Si la gauche crée plutôt de l'emploi public et la droite plutôt des aides aux entreprises, la tendance est de multiplier les statuts dérogatoires. "C'est le vice de fond de toutes ces politiques, estime Olivier Galland, sociologue de la jeunesse au CNRS. Cela stigmatise les jeunes, identifiés comme des travailleurs à part, inaptes au marché du travail. Cela les enferme dans des formes de sous-emploi. Certains dispositifs, comme l'alternance, ont certes mieux marché. Mais ils sont souvent préemptés par des jeunes qui ont déjà un certain niveau, ce qui renvoie les autres à la précarité. Globalement, toutes ces politiques sont des cautères sur une jambe de bois ; on n'a jamais traité les problèmes structurels."
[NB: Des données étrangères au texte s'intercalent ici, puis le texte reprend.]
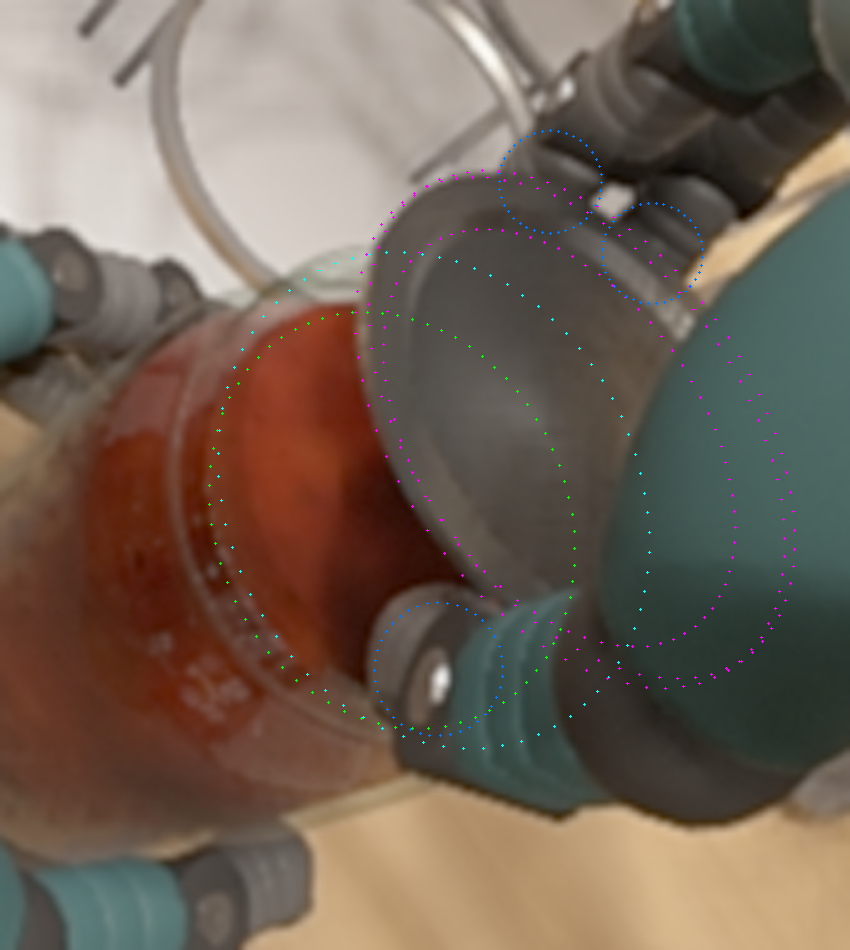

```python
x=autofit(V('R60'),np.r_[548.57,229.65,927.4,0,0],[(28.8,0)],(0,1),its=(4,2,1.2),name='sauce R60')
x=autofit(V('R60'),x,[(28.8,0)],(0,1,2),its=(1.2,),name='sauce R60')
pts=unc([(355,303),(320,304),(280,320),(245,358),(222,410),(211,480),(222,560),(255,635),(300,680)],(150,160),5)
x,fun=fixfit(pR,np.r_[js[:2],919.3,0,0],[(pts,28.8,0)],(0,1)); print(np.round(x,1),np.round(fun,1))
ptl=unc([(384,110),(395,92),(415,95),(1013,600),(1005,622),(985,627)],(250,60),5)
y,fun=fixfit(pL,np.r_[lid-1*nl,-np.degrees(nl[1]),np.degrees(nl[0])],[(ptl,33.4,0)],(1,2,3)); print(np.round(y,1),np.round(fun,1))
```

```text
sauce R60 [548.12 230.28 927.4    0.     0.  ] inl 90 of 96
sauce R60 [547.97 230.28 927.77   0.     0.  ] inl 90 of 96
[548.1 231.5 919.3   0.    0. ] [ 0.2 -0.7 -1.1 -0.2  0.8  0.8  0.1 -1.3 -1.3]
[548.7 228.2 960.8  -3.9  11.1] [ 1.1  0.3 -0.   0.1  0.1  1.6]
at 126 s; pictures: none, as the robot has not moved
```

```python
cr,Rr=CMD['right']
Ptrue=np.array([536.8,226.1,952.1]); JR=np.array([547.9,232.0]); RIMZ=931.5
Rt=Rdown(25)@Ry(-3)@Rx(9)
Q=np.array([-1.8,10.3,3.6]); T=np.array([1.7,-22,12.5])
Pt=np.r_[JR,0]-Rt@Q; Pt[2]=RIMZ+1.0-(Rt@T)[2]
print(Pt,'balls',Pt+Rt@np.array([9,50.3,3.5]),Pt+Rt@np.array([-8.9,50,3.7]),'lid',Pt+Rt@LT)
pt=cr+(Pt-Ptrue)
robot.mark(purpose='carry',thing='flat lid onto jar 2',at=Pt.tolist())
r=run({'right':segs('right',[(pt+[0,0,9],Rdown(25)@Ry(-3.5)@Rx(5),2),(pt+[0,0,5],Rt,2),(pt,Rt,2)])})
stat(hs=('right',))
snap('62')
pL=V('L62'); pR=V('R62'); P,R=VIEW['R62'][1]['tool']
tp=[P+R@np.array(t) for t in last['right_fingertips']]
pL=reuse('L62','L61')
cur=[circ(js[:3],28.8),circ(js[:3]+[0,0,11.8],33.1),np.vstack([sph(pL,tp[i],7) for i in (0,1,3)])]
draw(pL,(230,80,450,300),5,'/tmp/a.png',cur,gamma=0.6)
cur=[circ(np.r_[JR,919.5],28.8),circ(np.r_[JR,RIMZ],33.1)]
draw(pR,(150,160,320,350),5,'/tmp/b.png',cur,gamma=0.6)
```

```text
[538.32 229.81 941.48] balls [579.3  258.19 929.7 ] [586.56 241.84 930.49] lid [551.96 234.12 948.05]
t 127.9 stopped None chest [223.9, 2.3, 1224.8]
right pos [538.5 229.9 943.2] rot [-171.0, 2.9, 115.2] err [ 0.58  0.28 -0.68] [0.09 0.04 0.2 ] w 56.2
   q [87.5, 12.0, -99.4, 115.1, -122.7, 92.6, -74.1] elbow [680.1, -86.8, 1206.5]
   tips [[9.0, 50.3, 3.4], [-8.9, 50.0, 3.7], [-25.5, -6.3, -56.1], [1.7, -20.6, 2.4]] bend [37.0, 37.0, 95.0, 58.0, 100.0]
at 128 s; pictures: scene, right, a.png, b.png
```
Au premier rang desquels figure l'échec scolaire. L'obsession du classement scolaire, base de l'élitisme républicain, et une orientation défaillante conduisent le système éducatif à éliminer plutôt qu'à promouvoir. Cette conception fait cependant l'objet " d'un consensus national", déplore Jean-Patrick Gille, député PS d'Indre-et-Loire. "Si l'on tente de changer les choses, tout le monde descend dans la rue". En attendant, beaucoup d'élèves en échec sont envoyés dans des formations garage, tandis que d'autres s'éclipsent sans qualification ni diplôme. Ils seraient entre 60 000 et 160 000 par an. " On a trop longtemps considéré qu'il y avait un taux incompressible d'échec scolaire, regrette Olivier Galland. Il y a sur ce point une responsabilité politique."

Vu du côté des entreprises, cela induit un manque de qualification professionnelle. " A l'origine du problème du chômage des jeunes, il y a le fait que nous ne parvenons pas à les qualifier à un emploi, analyse Henri Lachmann. Ce ne sont pas des emplois publics ni des aides aux entreprises qui permettront de résoudre le problème, mais un changement total de mentalité sur l'alternance."
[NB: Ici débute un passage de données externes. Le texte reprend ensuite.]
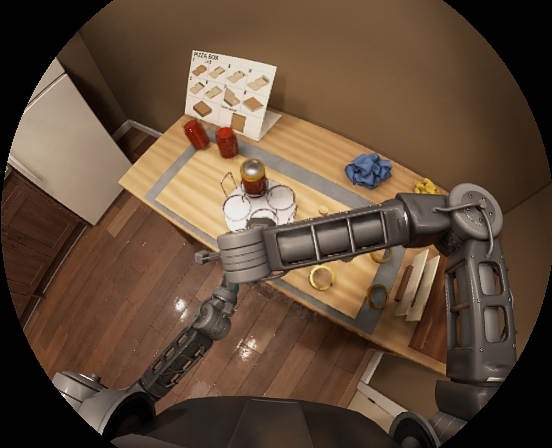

Cette voie d'insertion et de formation n'est pas aussi développée en France qu'elle pourrait l'être, même si plus de 600 000 jeunes en bénéficient. " Elle n'a pas toujours été bien perçue par l'éducation nationale, qui privilégie le parcours scolaire classique," constate Bernard Perrut, député UMP du Rhône. Autre problème structurel, le marché du travail n'est guère accueillant pour les jeunes. En substance, il y a d'un côté les "insiders", qui bénéficient d'un contrat à durée indéterminée (CDI) et de la protection du code du travail, et de l'autre les jeunes, qui " supportent tout le poids de la flexibilité et de la précarité", observe Olivier Galland. En se présentant sur le marché du travail, ils souffrent d'" un déni de compétences : ils doivent tout prouver, ajoute Emmanuel Sulzer, chargé d'études au Centre d'études et de recherches sur les qualifications (Céreq). Et 8 % de ceux qui ont un emploi perçoivent un salaire inférieur au seuil de pauvreté, soit 750 euros".

Les politiques publiques ont beau faire, elles butent contre cette réalité culturelle. " La société fait une erreur de diagnostic. conclut Jean-Patrick Gille. On dit que le problème, ce sont les jeunes. Alors que le problème, ce sont les dysfonctionnements du marché du travail que l'on fait supporter aux jeunes. Avec la défiscalisation des heures supplémentaires, on est allé au bout de l'erreur : cela tue l'emploi des jeunes. Avec la crise, c'est le coup de grâce."